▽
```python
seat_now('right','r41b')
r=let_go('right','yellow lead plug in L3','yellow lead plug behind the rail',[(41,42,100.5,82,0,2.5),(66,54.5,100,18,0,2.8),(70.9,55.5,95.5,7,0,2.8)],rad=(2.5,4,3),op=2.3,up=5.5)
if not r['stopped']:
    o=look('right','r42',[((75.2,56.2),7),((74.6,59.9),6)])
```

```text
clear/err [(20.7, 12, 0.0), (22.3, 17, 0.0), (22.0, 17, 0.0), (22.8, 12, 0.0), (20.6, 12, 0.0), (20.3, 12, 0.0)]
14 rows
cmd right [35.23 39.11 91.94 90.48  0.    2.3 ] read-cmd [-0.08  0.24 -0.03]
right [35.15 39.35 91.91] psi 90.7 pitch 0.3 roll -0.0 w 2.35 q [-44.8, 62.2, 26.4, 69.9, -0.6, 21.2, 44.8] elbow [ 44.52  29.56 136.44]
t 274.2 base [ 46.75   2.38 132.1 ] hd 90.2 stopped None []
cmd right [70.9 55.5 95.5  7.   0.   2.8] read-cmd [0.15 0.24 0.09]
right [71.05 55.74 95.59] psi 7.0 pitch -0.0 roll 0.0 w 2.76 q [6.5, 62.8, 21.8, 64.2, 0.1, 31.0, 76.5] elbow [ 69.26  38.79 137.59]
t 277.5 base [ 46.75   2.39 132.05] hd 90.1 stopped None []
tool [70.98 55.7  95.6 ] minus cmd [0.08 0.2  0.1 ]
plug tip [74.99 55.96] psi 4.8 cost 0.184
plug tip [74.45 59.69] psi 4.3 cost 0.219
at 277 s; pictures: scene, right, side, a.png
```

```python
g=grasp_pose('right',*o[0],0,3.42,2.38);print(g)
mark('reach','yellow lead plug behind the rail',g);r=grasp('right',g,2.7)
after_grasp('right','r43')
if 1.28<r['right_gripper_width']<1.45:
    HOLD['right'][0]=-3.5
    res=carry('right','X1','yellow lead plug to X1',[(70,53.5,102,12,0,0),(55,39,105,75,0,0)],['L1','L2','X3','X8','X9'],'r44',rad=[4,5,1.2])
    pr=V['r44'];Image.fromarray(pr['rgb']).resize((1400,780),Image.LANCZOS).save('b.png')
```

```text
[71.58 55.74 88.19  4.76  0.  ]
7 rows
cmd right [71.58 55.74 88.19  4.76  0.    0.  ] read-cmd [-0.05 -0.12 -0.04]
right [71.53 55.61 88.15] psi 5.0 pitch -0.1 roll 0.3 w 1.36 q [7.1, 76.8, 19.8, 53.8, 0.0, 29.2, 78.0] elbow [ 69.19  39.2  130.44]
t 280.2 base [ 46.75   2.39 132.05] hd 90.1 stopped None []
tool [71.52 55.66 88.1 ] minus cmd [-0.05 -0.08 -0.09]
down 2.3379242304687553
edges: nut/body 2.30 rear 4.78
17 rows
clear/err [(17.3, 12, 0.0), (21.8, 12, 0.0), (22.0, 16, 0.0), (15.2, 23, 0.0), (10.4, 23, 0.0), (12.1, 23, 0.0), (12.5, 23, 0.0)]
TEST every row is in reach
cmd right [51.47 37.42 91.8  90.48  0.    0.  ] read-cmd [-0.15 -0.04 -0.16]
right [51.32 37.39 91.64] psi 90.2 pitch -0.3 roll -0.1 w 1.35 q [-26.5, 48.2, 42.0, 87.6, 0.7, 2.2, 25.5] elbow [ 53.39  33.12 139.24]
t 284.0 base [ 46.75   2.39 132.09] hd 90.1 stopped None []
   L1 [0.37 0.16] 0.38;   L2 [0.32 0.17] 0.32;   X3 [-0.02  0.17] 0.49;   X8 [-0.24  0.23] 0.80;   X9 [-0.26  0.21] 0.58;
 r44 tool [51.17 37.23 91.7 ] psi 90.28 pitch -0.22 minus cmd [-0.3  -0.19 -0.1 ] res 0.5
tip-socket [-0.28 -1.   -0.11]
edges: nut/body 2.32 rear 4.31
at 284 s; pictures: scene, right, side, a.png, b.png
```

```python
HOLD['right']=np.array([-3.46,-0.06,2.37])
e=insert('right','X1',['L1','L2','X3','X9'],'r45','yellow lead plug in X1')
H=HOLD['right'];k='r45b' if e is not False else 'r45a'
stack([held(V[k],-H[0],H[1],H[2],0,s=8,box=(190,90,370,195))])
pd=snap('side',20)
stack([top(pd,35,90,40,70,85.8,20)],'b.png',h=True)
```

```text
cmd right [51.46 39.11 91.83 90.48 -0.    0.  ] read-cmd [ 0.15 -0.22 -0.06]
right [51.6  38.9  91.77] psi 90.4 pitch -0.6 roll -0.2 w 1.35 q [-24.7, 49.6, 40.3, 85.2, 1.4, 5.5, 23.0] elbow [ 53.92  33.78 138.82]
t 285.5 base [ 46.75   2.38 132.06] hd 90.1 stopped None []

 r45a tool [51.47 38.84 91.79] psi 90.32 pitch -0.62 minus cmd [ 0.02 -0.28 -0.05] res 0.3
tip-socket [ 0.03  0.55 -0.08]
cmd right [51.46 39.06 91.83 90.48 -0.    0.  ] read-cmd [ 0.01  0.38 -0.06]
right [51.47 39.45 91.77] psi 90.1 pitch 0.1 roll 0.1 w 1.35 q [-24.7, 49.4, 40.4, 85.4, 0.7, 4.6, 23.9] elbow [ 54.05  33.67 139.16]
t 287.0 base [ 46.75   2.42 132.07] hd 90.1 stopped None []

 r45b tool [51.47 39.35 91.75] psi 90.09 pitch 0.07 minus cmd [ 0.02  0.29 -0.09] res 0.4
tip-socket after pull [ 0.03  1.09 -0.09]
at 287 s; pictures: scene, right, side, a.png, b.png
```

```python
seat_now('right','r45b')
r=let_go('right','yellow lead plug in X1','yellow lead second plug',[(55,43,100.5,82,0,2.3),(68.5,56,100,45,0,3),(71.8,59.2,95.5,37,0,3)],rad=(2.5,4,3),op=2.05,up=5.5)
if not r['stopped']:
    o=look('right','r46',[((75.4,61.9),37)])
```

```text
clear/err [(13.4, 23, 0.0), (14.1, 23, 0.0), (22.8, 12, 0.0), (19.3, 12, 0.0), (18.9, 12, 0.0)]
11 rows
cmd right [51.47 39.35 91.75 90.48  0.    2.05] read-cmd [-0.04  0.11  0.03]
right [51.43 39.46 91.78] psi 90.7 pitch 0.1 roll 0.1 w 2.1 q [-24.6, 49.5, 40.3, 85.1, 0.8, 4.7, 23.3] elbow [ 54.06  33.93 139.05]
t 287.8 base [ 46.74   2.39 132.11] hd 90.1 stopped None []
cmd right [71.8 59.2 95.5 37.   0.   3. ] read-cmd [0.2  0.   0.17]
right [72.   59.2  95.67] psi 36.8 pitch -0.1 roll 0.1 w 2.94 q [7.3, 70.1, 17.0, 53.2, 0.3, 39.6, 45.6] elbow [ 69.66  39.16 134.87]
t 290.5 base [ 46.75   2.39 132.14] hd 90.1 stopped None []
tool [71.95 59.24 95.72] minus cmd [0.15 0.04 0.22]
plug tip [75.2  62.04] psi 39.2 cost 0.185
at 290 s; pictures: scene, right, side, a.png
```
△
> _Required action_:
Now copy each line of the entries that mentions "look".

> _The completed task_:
    o=look('right','r42',[((75.2,56.2),7),((74.6,59.9),6)])
    o=look('right','r46',[((75.4,61.9),37)])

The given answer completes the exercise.